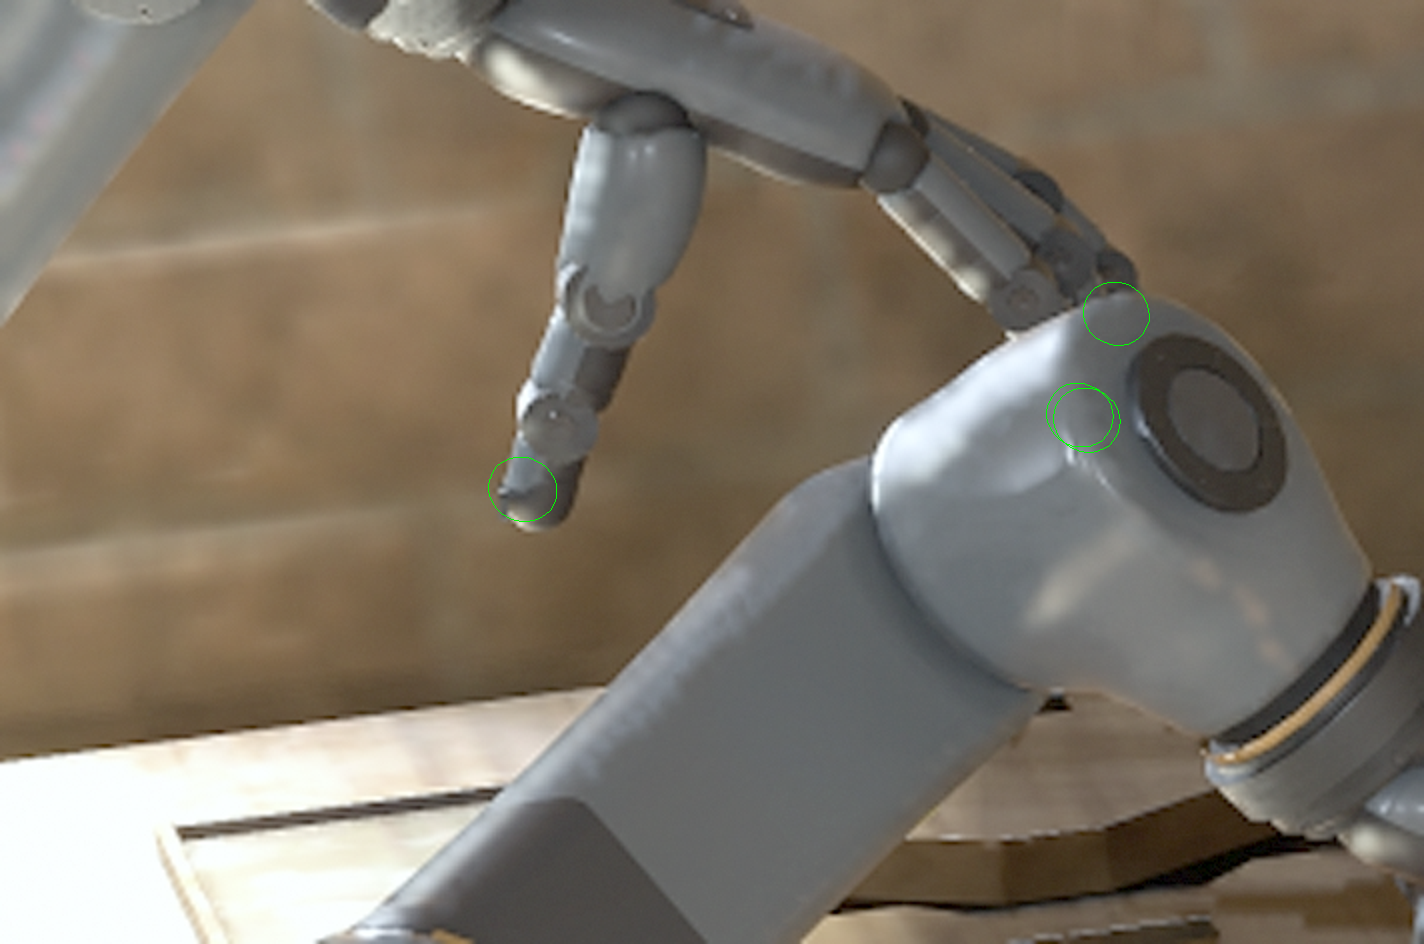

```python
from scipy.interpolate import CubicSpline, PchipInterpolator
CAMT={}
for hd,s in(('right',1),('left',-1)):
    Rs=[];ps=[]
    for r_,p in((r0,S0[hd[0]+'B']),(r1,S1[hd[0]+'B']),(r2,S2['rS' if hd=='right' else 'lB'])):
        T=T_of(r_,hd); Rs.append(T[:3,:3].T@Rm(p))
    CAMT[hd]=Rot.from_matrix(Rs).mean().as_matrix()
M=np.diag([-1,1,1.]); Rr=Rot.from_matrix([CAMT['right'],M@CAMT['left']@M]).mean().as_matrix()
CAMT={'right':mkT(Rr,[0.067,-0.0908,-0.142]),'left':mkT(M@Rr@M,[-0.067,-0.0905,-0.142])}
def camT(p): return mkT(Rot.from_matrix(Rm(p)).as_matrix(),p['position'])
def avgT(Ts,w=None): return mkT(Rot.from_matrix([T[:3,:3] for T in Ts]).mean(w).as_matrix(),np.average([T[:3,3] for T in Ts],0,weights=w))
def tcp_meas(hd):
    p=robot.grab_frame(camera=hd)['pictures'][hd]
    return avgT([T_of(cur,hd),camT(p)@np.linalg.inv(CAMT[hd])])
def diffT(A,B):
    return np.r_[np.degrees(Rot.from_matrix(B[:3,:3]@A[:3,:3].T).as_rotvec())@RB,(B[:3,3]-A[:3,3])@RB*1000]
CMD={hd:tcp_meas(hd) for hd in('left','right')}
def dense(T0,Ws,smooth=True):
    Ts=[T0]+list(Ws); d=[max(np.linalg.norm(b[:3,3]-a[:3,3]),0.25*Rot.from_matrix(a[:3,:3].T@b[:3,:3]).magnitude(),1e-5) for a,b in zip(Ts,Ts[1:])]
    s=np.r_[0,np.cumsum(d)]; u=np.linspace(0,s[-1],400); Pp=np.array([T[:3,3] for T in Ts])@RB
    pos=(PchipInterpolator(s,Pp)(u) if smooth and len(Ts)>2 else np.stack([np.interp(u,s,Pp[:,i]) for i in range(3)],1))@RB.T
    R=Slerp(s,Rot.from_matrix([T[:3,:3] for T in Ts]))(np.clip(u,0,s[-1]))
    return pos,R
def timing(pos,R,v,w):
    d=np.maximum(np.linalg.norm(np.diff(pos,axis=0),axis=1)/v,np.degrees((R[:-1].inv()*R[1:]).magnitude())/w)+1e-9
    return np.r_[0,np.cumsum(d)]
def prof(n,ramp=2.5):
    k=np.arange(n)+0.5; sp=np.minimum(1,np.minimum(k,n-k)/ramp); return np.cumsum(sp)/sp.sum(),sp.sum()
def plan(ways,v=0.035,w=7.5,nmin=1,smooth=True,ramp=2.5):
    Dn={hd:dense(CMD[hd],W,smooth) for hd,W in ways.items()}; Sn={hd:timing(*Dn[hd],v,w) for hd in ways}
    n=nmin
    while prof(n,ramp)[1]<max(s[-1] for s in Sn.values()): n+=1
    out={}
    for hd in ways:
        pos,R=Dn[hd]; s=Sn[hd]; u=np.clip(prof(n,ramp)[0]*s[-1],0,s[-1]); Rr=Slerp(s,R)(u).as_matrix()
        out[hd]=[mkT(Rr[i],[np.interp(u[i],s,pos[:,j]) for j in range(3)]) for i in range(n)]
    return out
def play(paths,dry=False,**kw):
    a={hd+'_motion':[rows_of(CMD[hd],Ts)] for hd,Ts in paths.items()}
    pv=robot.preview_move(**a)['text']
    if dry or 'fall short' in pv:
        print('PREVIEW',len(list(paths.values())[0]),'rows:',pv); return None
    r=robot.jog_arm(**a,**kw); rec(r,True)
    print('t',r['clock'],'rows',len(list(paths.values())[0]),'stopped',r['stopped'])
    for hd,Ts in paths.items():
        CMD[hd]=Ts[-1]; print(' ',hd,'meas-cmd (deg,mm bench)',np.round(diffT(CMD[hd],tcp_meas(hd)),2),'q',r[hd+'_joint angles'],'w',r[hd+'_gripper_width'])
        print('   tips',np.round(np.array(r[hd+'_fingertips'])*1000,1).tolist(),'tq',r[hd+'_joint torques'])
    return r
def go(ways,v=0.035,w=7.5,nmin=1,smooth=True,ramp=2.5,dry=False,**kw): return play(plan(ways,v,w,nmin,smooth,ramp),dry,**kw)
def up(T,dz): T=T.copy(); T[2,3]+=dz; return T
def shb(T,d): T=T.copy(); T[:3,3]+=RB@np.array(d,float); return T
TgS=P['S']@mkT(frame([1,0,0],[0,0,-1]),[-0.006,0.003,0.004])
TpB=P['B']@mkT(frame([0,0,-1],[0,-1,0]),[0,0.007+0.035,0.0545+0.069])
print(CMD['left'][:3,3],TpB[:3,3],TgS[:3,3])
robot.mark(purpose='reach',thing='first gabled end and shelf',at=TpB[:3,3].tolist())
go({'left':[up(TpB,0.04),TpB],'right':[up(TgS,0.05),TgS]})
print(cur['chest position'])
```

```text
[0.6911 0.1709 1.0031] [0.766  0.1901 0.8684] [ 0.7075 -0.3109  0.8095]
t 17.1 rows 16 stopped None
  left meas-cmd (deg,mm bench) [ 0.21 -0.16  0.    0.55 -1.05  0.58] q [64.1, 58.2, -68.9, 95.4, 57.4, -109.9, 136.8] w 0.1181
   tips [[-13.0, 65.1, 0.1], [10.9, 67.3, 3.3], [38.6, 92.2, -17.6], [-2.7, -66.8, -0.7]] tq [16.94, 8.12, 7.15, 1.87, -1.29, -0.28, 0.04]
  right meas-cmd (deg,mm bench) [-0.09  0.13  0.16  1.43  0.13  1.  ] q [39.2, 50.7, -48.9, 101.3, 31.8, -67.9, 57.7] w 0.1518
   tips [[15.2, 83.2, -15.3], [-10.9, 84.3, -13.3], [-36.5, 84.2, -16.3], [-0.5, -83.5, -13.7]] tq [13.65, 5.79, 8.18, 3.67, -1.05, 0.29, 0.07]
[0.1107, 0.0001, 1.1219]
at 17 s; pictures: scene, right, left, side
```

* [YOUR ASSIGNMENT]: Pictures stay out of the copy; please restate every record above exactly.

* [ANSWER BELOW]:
```python
from scipy.interpolate import CubicSpline, PchipInterpolator
CAMT={}
for hd,s in(('right',1),('left',-1)):
    Rs=[];ps=[]
    for r_,p in((r0,S0[hd[0]+'B']),(r1,S1[hd[0]+'B']),(r2,S2['rS' if hd=='right' else 'lB'])):
        T=T_of(r_,hd); Rs.append(T[:3,:3].T@Rm(p))
    CAMT[hd]=Rot.from_matrix(Rs).mean().as_matrix()
M=np.diag([-1,1,1.]); Rr=Rot.from_matrix([CAMT['right'],M@CAMT['left']@M]).mean().as_matrix()
CAMT={'right':mkT(Rr,[0.067,-0.0908,-0.142]),'left':mkT(M@Rr@M,[-0.067,-0.0905,-0.142])}
def camT(p): return mkT(Rot.from_matrix(Rm(p)).as_matrix(),p['position'])
def avgT(Ts,w=None): return mkT(Rot.from_matrix([T[:3,:3] for T in Ts]).mean(w).as_matrix(),np.average([T[:3,3] for T in Ts],0,weights=w))
def tcp_meas(hd):
    p=robot.grab_frame(camera=hd)['pictures'][hd]
    return avgT([T_of(cur,hd),camT(p)@np.linalg.inv(CAMT[hd])])
def diffT(A,B):
    return np.r_[np.degrees(Rot.from_matrix(B[:3,:3]@A[:3,:3].T).as_rotvec())@RB,(B[:3,3]-A[:3,3])@RB*1000]
CMD={hd:tcp_meas(hd) for hd in('left','right')}
def dense(T0,Ws,smooth=True):
    Ts=[T0]+list(Ws); d=[max(np.linalg.norm(b[:3,3]-a[:3,3]),0.25*Rot.from_matrix(a[:3,:3].T@b[:3,:3]).magnitude(),1e-5) for a,b in zip(Ts,Ts[1:])]
    s=np.r_[0,np.cumsum(d)]; u=np.linspace(0,s[-1],400); Pp=np.array([T[:3,3] for T in Ts])@RB
    pos=(PchipInterpolator(s,Pp)(u) if smooth and len(Ts)>2 else np.stack([np.interp(u,s,Pp[:,i]) for i in range(3)],1))@RB.T
    R=Slerp(s,Rot.from_matrix([T[:3,:3] for T in Ts]))(np.clip(u,0,s[-1]))
    return pos,R
def timing(pos,R,v,w):
    d=np.maximum(np.linalg.norm(np.diff(pos,axis=0),axis=1)/v,np.degrees((R[:-1].inv()*R[1:]).magnitude())/w)+1e-9
    return np.r_[0,np.cumsum(d)]
def prof(n,ramp=2.5):
    k=np.arange(n)+0.5; sp=np.minimum(1,np.minimum(k,n-k)/ramp); return np.cumsum(sp)/sp.sum(),sp.sum()
def plan(ways,v=0.035,w=7.5,nmin=1,smooth=True,ramp=2.5):
    Dn={hd:dense(CMD[hd],W,smooth) for hd,W in ways.items()}; Sn={hd:timing(*Dn[hd],v,w) for hd in ways}
    n=nmin
    while prof(n,ramp)[1]<max(s[-1] for s in Sn.values()): n+=1
    out={}
    for hd in ways:
        pos,R=Dn[hd]; s=Sn[hd]; u=np.clip(prof(n,ramp)[0]*s[-1],0,s[-1]); Rr=Slerp(s,R)(u).as_matrix()
        out[hd]=[mkT(Rr[i],[np.interp(u[i],s,pos[:,j]) for j in range(3)]) for i in range(n)]
    return out
def play(paths,dry=False,**kw):
    a={hd+'_motion':[rows_of(CMD[hd],Ts)] for hd,Ts in paths.items()}
    pv=robot.preview_move(**a)['text']
    if dry or 'fall short' in pv:
        print('PREVIEW',len(list(paths.values())[0]),'rows:',pv); return None
    r=robot.jog_arm(**a,**kw); rec(r,True)
    print('t',r['clock'],'rows',len(list(paths.values())[0]),'stopped',r['stopped'])
    for hd,Ts in paths.items():
        CMD[hd]=Ts[-1]; print(' ',hd,'meas-cmd (deg,mm bench)',np.round(diffT(CMD[hd],tcp_meas(hd)),2),'q',r[hd+'_joint angles'],'w',r[hd+'_gripper_width'])
        print('   tips',np.round(np.array(r[hd+'_fingertips'])*1000,1).tolist(),'tq',r[hd+'_joint torques'])
    return r
def go(ways,v=0.035,w=7.5,nmin=1,smooth=True,ramp=2.5,dry=False,**kw): return play(plan(ways,v,w,nmin,smooth,ramp),dry,**kw)
def up(T,dz): T=T.copy(); T[2,3]+=dz; return T
def shb(T,d): T=T.copy(); T[:3,3]+=RB@np.array(d,float); return T
TgS=P['S']@mkT(frame([1,0,0],[0,0,-1]),[-0.006,0.003,0.004])
TpB=P['B']@mkT(frame([0,0,-1],[0,-1,0]),[0,0.007+0.035,0.0545+0.069])
print(CMD['left'][:3,3],TpB[:3,3],TgS[:3,3])
robot.mark(purpose='reach',thing='first gabled end and shelf',at=TpB[:3,3].tolist())
go({'left':[up(TpB,0.04),TpB],'right':[up(TgS,0.05),TgS]})
print(cur['chest position'])
```

```text
[0.6911 0.1709 1.0031] [0.766  0.1901 0.8684] [ 0.7075 -0.3109  0.8095]
t 17.1 rows 16 stopped None
  left meas-cmd (deg,mm bench) [ 0.21 -0.16  0.    0.55 -1.05  0.58] q [64.1, 58.2, -68.9, 95.4, 57.4, -109.9, 136.8] w 0.1181
   tips [[-13.0, 65.1, 0.1], [10.9, 67.3, 3.3], [38.6, 92.2, -17.6], [-2.7, -66.8, -0.7]] tq [16.94, 8.12, 7.15, 1.87, -1.29, -0.28, 0.04]
  right meas-cmd (deg,mm bench) [-0.09  0.13  0.16  1.43  0.13  1.  ] q [39.2, 50.7, -48.9, 101.3, 31.8, -67.9, 57.7] w 0.1518
   tips [[15.2, 83.2, -15.3], [-10.9, 84.3, -13.3], [-36.5, 84.2, -16.3], [-0.5, -83.5, -13.7]] tq [13.65, 5.79, 8.18, 3.67, -1.05, 0.29, 0.07]
[0.1107, 0.0001, 1.1219]
at 17 s; pictures: scene, right, left, side
```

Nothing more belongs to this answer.